Unsuspected revolution

My love/hate affair with a technical pencil

I bought it in 2006, and I haven't really used it that much, because the lead was making funny things, such as getting back into the pencil, no matter how much did I push its top in order to make it show its tiny little tip back into the outside world. But I just remembered that it came with a nice box of spare leads, so I went to my box of art supplies and here it was, just where I left it the last time I packed for moving.

I study the spares box, and finally find how to open it. It seems to have two modes--one will kindly allow only a fraction of the cover to open, in order to graciously slide a spare lead out when you skew the box with the proper angle and speed. The other "mode" is just totally open, where you can see how many leads are still left and even try to count them. The label said there were 12 units. I count 15, and all of them seem to be intact, which is quite a feat considering they have gone through two moves already. But I'm digressing...

Now my second aim is to find a way to remove the faulty lead from the pencil. It should be pretty easy, right? I just push it a little bit using the pencil's mechanism, then pull the meagre 0.2 mm it will dare to show out. So I end up with a fragment of lead which is 1.5 cm. Great! Phase "removing old lead" is complete!

I just have to place a new lead in and that will be all. Right? Yes--but how do I access its innards? Remember I have never done this before on this pencil since I bought it six years ago. Maybe it has mutated meanwhile! Maybe there are even new lifeforms inside it. An strange hybrid bred developed in between the UK and Spain, with some hints of German ancestry (as it's a Faber Castell 'Made in Germany' pencil) . I don't even want to imagine how it could look, but I dare to be brave and unscrew the top...

... only to end up with a little piece of cylindric plastic which acts as rubber mount/protection generally. After looking a bit silly for a while, I sort of remember that back when I went to school I had one of these, although it wasn't as fancy, and didn't even have a brand. Oh it also broke down at the end of my final exams but it was OK because it was easy to refill just by --I remembered now!-- pulling the rubber piece out! Aha! That was it!

I took the rubber out. It was long and thin, and had a 0.3 mm piece of lead stuck to the part that was inside the pencil.

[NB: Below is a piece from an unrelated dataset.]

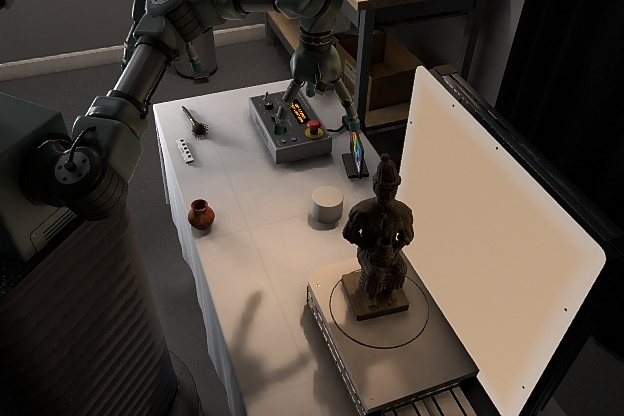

My mind wandered back to the part where I speculated with some strange hybrid race monster developing inside the pencil--maybe these are the remains of its birth; a violent irruption into an even more violent and dirty world; this unknown monster has born to kill...! Oh, and I'm digressing again!

OK! Back to the innards of this pencil. I look through the little opening that the rubber revealed, but I can't see light at the end of the 'tunnel'. Maybe there's something else blocking it? Either the monster, or more lead. Broken lead? I don't know. I decide to push down, and another little 0.3mm piece of lead shows up, oh so shy. "Ah, that was it!", I think. I pull it out, mercilessly, since it's so young and fragile it won't stand my furious scratching over the paper.

Do I see light at the end? Is everything clear for a new, entire lead to be placed in its proper place?

No, I don't! No, it isn't! But can anything else be left there?

I decide to take another approach: I unscrew the tip of the pencil. Maybe I can find out what's going on here. I remember if you kept the top button pressed and place the pencil vertically it just sort of flushes everything out, right? (or at least my cheap pencil did that). I do that.

Nothing happens.

So I turn it the other way, and all sorts of things fall out:

  • four pieces between 0.3 and 0.6 mm of lead
  • a longer piece, 2 cm
  • an even longer piece, probably 3/4 of an entire lead
  • a complete lead which is even longer than the one I had taken from the spare leads box

I'm confused. I don't recall having done any of this. So many leads inside the pencil! And why are there more leads in the spares box than there ought to be? Have they reproduced, all these years?

And the most important question of all: what was that that I wanted to draw with this pencil when the funny lead dance started?